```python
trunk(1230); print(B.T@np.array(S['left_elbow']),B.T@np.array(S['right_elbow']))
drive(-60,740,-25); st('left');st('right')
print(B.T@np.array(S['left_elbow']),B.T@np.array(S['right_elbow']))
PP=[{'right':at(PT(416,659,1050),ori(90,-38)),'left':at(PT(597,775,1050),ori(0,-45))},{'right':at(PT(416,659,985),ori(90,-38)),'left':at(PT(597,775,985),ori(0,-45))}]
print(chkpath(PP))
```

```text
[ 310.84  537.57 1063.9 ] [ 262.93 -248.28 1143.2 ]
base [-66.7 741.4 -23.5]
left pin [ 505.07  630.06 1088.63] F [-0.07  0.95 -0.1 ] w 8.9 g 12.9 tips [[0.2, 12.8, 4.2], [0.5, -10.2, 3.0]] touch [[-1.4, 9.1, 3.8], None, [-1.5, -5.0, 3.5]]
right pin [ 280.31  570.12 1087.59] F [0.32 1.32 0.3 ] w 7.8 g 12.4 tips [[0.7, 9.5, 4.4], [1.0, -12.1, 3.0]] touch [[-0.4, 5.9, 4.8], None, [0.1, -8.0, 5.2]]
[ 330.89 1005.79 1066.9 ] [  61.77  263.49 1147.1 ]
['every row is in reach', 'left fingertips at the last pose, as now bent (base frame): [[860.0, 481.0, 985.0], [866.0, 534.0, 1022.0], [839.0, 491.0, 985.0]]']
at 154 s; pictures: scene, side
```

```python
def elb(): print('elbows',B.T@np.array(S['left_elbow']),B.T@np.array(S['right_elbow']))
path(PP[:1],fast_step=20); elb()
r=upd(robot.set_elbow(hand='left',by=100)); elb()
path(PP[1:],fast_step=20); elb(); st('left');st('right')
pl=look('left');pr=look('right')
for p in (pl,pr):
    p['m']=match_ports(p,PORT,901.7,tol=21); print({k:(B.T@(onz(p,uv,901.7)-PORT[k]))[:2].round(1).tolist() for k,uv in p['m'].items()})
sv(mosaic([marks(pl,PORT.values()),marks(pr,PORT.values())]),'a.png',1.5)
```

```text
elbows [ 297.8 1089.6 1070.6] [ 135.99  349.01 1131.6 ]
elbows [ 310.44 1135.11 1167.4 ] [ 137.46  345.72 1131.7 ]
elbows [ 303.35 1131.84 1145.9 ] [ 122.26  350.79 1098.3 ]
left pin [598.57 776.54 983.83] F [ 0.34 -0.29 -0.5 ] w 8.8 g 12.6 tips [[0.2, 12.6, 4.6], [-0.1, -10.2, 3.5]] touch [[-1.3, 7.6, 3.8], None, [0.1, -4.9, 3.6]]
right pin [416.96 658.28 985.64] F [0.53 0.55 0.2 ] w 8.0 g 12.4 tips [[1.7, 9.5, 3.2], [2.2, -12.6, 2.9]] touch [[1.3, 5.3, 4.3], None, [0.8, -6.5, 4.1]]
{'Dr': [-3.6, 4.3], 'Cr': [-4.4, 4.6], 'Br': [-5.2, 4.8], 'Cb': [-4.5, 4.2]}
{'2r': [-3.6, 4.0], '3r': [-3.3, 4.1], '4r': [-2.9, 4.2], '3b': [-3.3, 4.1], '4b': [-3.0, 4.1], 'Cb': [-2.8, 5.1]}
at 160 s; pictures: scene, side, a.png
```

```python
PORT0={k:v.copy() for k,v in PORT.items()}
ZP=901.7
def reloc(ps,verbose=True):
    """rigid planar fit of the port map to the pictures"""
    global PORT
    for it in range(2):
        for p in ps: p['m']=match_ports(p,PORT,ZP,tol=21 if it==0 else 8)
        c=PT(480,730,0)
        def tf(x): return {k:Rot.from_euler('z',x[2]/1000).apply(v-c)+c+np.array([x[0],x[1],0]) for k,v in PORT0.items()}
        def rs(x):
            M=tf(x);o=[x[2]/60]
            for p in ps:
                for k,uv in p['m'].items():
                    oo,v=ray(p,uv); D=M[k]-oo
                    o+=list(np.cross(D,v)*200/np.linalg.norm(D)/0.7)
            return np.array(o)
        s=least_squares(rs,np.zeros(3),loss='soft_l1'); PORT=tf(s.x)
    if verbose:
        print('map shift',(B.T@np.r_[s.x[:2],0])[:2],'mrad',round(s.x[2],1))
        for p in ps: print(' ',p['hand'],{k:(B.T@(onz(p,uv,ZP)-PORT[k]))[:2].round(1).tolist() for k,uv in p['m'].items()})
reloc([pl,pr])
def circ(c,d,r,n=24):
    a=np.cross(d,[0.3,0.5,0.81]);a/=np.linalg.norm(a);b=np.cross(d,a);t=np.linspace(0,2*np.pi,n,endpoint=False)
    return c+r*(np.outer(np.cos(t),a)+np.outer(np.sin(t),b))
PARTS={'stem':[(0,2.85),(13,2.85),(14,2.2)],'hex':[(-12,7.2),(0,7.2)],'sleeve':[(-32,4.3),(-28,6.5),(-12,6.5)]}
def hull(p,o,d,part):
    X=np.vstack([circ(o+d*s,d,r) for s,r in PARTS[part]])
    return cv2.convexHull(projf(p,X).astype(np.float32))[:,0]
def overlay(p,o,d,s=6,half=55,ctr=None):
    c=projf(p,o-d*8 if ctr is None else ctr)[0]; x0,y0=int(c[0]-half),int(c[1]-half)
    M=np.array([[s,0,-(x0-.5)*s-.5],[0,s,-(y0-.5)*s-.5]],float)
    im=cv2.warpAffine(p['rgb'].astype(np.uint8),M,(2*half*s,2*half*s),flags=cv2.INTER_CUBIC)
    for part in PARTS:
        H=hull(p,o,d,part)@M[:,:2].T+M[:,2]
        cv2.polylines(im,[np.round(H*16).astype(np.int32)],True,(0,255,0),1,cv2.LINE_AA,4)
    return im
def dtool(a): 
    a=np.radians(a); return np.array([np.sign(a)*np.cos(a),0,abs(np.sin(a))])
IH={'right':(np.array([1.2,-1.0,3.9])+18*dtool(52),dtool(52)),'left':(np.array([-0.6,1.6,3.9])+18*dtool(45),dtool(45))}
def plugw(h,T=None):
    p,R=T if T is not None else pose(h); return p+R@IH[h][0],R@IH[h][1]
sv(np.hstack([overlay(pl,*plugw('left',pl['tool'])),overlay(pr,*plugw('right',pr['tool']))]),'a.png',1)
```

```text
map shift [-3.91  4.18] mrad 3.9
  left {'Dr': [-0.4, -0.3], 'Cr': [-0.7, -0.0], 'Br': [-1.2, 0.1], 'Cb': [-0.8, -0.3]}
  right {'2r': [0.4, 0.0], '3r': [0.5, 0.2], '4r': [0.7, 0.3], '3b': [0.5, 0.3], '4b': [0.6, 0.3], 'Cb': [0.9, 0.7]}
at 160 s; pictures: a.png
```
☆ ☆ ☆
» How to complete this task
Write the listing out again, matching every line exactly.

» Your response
```python
trunk(1230); print(B.T@np.array(S['left_elbow']),B.T@np.array(S['right_elbow']))
drive(-60,740,-25); st('left');st('right')
print(B.T@np.array(S['left_elbow']),B.T@np.array(S['right_elbow']))
PP=[{'right':at(PT(416,659,1050),ori(90,-38)),'left':at(PT(597,775,1050),ori(0,-45))},{'right':at(PT(416,659,985),ori(90,-38)),'left':at(PT(597,775,985),ori(0,-45))}]
print(chkpath(PP))
```

```text
[ 310.84  537.57 1063.9 ] [ 262.93 -248.28 1143.2 ]
base [-66.7 741.4 -23.5]
left pin [ 505.07  630.06 1088.63] F [-0.07  0.95 -0.1 ] w 8.9 g 12.9 tips [[0.2, 12.8, 4.2], [0.5, -10.2, 3.0]] touch [[-1.4, 9.1, 3.8], None, [-1.5, -5.0, 3.5]]
right pin [ 280.31  570.12 1087.59] F [0.32 1.32 0.3 ] w 7.8 g 12.4 tips [[0.7, 9.5, 4.4], [1.0, -12.1, 3.0]] touch [[-0.4, 5.9, 4.8], None, [0.1, -8.0, 5.2]]
[ 330.89 1005.79 1066.9 ] [  61.77  263.49 1147.1 ]
['every row is in reach', 'left fingertips at the last pose, as now bent (base frame): [[860.0, 481.0, 985.0], [866.0, 534.0, 1022.0], [839.0, 491.0, 985.0]]']
at 154 s; pictures: scene, side
```

```python
def elb(): print('elbows',B.T@np.array(S['left_elbow']),B.T@np.array(S['right_elbow']))
path(PP[:1],fast_step=20); elb()
r=upd(robot.set_elbow(hand='left',by=100)); elb()
path(PP[1:],fast_step=20); elb(); st('left');st('right')
pl=look('left');pr=look('right')
for p in (pl,pr):
    p['m']=match_ports(p,PORT,901.7,tol=21); print({k:(B.T@(onz(p,uv,901.7)-PORT[k]))[:2].round(1).tolist() for k,uv in p['m'].items()})
sv(mosaic([marks(pl,PORT.values()),marks(pr,PORT.values())]),'a.png',1.5)
```

```text
elbows [ 297.8 1089.6 1070.6] [ 135.99  349.01 1131.6 ]
elbows [ 310.44 1135.11 1167.4 ] [ 137.46  345.72 1131.7 ]
elbows [ 303.35 1131.84 1145.9 ] [ 122.26  350.79 1098.3 ]
left pin [598.57 776.54 983.83] F [ 0.34 -0.29 -0.5 ] w 8.8 g 12.6 tips [[0.2, 12.6, 4.6], [-0.1, -10.2, 3.5]] touch [[-1.3, 7.6, 3.8], None, [0.1, -4.9, 3.6]]
right pin [416.96 658.28 985.64] F [0.53 0.55 0.2 ] w 8.0 g 12.4 tips [[1.7, 9.5, 3.2], [2.2, -12.6, 2.9]] touch [[1.3, 5.3, 4.3], None, [0.8, -6.5, 4.1]]
{'Dr': [-3.6, 4.3], 'Cr': [-4.4, 4.6], 'Br': [-5.2, 4.8], 'Cb': [-4.5, 4.2]}
{'2r': [-3.6, 4.0], '3r': [-3.3, 4.1], '4r': [-2.9, 4.2], '3b': [-3.3, 4.1], '4b': [-3.0, 4.1], 'Cb': [-2.8, 5.1]}
at 160 s; pictures: scene, side, a.png
```

```python
PORT0={k:v.copy() for k,v in PORT.items()}
ZP=901.7
def reloc(ps,verbose=True):
    """rigid planar fit of the port map to the pictures"""
    global PORT
    for it in range(2):
        for p in ps: p['m']=match_ports(p,PORT,ZP,tol=21 if it==0 else 8)
        c=PT(480,730,0)
        def tf(x): return {k:Rot.from_euler('z',x[2]/1000).apply(v-c)+c+np.array([x[0],x[1],0]) for k,v in PORT0.items()}
        def rs(x):
            M=tf(x);o=[x[2]/60]
            for p in ps:
                for k,uv in p['m'].items():
                    oo,v=ray(p,uv); D=M[k]-oo
                    o+=list(np.cross(D,v)*200/np.linalg.norm(D)/0.7)
            return np.array(o)
        s=least_squares(rs,np.zeros(3),loss='soft_l1'); PORT=tf(s.x)
    if verbose:
        print('map shift',(B.T@np.r_[s.x[:2],0])[:2],'mrad',round(s.x[2],1))
        for p in ps: print(' ',p['hand'],{k:(B.T@(onz(p,uv,ZP)-PORT[k]))[:2].round(1).tolist() for k,uv in p['m'].items()})
reloc([pl,pr])
def circ(c,d,r,n=24):
    a=np.cross(d,[0.3,0.5,0.81]);a/=np.linalg.norm(a);b=np.cross(d,a);t=np.linspace(0,2*np.pi,n,endpoint=False)
    return c+r*(np.outer(np.cos(t),a)+np.outer(np.sin(t),b))
PARTS={'stem':[(0,2.85),(13,2.85),(14,2.2)],'hex':[(-12,7.2),(0,7.2)],'sleeve':[(-32,4.3),(-28,6.5),(-12,6.5)]}
def hull(p,o,d,part):
    X=np.vstack([circ(o+d*s,d,r) for s,r in PARTS[part]])
    return cv2.convexHull(projf(p,X).astype(np.float32))[:,0]
def overlay(p,o,d,s=6,half=55,ctr=None):
    c=projf(p,o-d*8 if ctr is None else ctr)[0]; x0,y0=int(c[0]-half),int(c[1]-half)
    M=np.array([[s,0,-(x0-.5)*s-.5],[0,s,-(y0-.5)*s-.5]],float)
    im=cv2.warpAffine(p['rgb'].astype(np.uint8),M,(2*half*s,2*half*s),flags=cv2.INTER_CUBIC)
    for part in PARTS:
        H=hull(p,o,d,part)@M[:,:2].T+M[:,2]
        cv2.polylines(im,[np.round(H*16).astype(np.int32)],True,(0,255,0),1,cv2.LINE_AA,4)
    return im
def dtool(a): 
    a=np.radians(a); return np.array([np.sign(a)*np.cos(a),0,abs(np.sin(a))])
IH={'right':(np.array([1.2,-1.0,3.9])+18*dtool(52),dtool(52)),'left':(np.array([-0.6,1.6,3.9])+18*dtool(45),dtool(45))}
def plugw(h,T=None):
    p,R=T if T is not None else pose(h); return p+R@IH[h][0],R@IH[h][1]
sv(np.hstack([overlay(pl,*plugw('left',pl['tool'])),overlay(pr,*plugw('right',pr['tool']))]),'a.png',1)
```

```text
map shift [-3.91  4.18] mrad 3.9
  left {'Dr': [-0.4, -0.3], 'Cr': [-0.7, -0.0], 'Br': [-1.2, 0.1], 'Cb': [-0.8, -0.3]}
  right {'2r': [0.4, 0.0], '3r': [0.5, 0.2], '4r': [0.7, 0.3], '3b': [0.5, 0.3], '4b': [0.6, 0.3], 'Cb': [0.9, 0.7]}
at 160 s; pictures: a.png
```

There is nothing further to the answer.